Manos Juntas is a micromill in Sotara area of Colombia's Cauca region, operated and managed by our exporting partners at Banexport. The entire concept of this micromill is based on simplifying tasks and responsibilities, for both producers and Banexport.
This particular offering was first purchased in its cherry form when delivered by local producers on the day of harvest in Huila. Upon arrival, the Brix and pH were recorded, and the cherries are placed in large hermetic tanks for a five-day-long anaerobic fermentation and transferred to Cauca: Each tank is labeled with the name of the producer, to retain traceability. During this period, nitrogen gas is introduced into the tanks in order to stimulate the yeast. Brix and pH are measured constantly through this process and are used to determine the stopping point for fermentation; the coffee is then subjected to 20°C temperatures in order to cease fermentation and remove the yeast and other microorganisms.

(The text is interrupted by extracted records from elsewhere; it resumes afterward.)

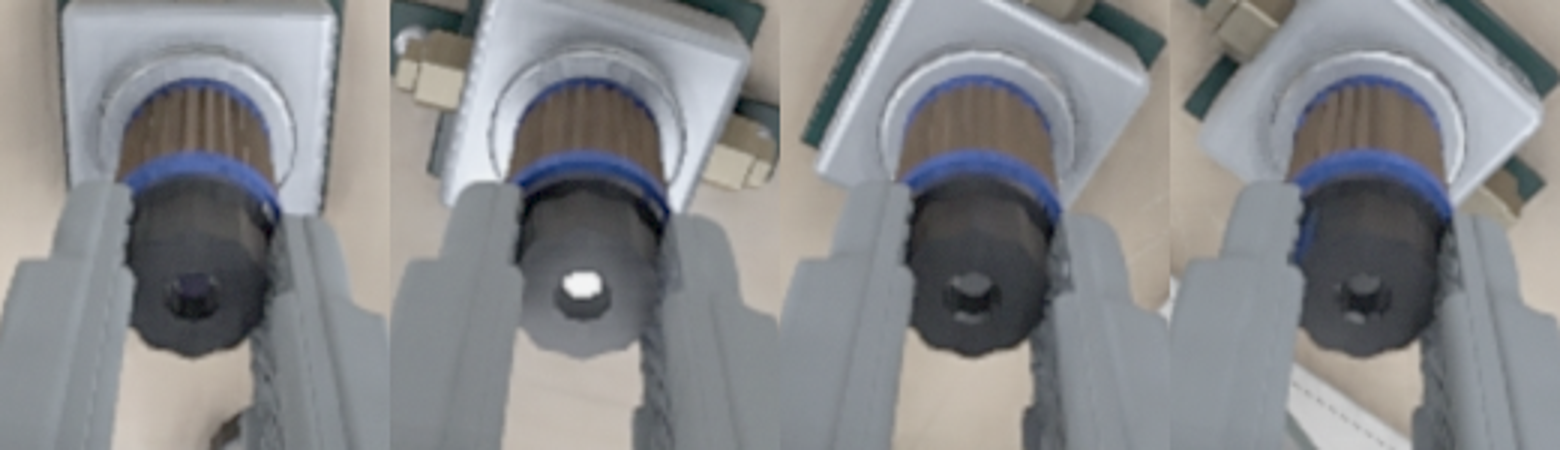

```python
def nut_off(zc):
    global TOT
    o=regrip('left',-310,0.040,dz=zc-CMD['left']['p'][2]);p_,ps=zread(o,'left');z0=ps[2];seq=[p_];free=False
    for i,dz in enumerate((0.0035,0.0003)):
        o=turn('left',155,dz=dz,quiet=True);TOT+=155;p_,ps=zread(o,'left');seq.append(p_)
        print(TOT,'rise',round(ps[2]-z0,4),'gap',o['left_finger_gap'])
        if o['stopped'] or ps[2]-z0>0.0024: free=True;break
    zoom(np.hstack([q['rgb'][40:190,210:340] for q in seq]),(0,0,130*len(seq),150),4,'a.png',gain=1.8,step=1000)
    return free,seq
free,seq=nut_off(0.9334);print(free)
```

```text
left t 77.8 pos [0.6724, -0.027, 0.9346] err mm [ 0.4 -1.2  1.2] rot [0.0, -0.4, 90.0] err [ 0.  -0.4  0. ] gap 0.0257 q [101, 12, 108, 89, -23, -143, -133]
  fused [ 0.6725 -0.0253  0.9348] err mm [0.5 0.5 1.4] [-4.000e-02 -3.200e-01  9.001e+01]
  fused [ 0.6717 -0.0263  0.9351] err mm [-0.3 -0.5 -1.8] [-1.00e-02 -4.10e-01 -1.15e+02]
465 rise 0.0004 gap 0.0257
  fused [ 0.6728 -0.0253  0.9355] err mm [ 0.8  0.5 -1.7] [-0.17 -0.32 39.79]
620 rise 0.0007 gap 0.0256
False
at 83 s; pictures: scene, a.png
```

For Honey-finished coffees, the cherries are then depulped and dried with the mucilage on in raised beds under shade.
For Naturally-finished coffees, the cherry is then "aged" in tanks for a period of five more days before they are taken to solar dryers. Drying takes 30–45 days.

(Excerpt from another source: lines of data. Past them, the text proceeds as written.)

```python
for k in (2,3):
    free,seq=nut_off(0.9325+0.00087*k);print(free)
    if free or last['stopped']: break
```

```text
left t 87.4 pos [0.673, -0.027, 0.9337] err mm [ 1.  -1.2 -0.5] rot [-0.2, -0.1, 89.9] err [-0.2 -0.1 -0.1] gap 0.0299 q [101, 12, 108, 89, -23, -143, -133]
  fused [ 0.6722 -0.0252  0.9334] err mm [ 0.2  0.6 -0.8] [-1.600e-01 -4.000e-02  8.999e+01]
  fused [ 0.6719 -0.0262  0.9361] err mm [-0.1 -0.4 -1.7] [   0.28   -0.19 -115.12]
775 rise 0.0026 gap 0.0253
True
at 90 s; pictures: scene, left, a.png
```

Once dried, the coffee is cupped and samples are sent to Cafe Imports. They are then approved, milled, and shipped.
Banexport believes that when it comes to a breakdown in factors that contribute to quality:
- 50% is determined by crop production (fertilization, pruning, and proper harvest of cherries)
- 50% is determined by post-harvest processing (fermentation, pulping, drying, and storage)

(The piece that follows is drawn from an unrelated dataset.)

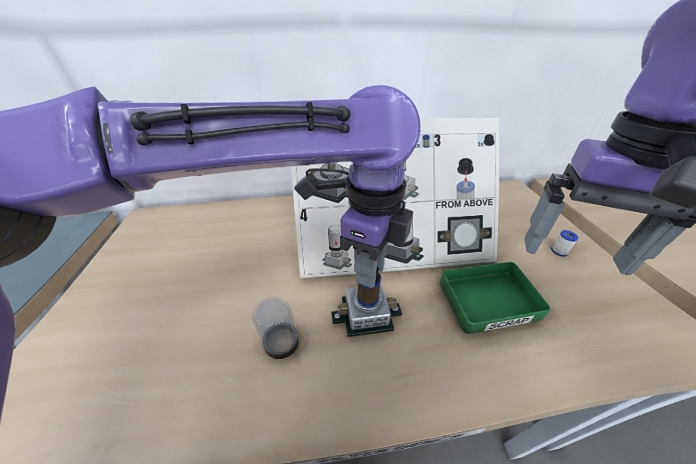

Based on this understanding, Banexport decided to establish Manos Juntas Micromill, in which they purchase cherries from producers and manage the processing, drying, and storage themselves. This model allows producers to focus on the healthy production of specialty coffee, while the meticulous work of sorting, processing, drying, and storing is managed by Banexport's team.
Key takeaways about this program:
- Producers deliver and sell coffee in cherry form to Banexport, by total weight. The riper the cherry, the heavier it is. This encourages better harvest practice that directly correlates to higher quality.
- Producers get paid upfront for their coffee, typically producers have to wait 35 to 40 days for coffee to dry before selling it.
- Banexport guarantees to pay producers a fixed price well above the market value for these cherries.
- Producers involved are from surrounding farms. This means they need only to travel a short distance to deliver coffee, as opposed to driving many kilometers into town.
- Coffee infrastructure, like drying beds, fermentation tanks, and depulpers, can be very expensive to purchase and maintain. With this model, farmers can forgo all of this hassle and focus on maintaining healthy trees.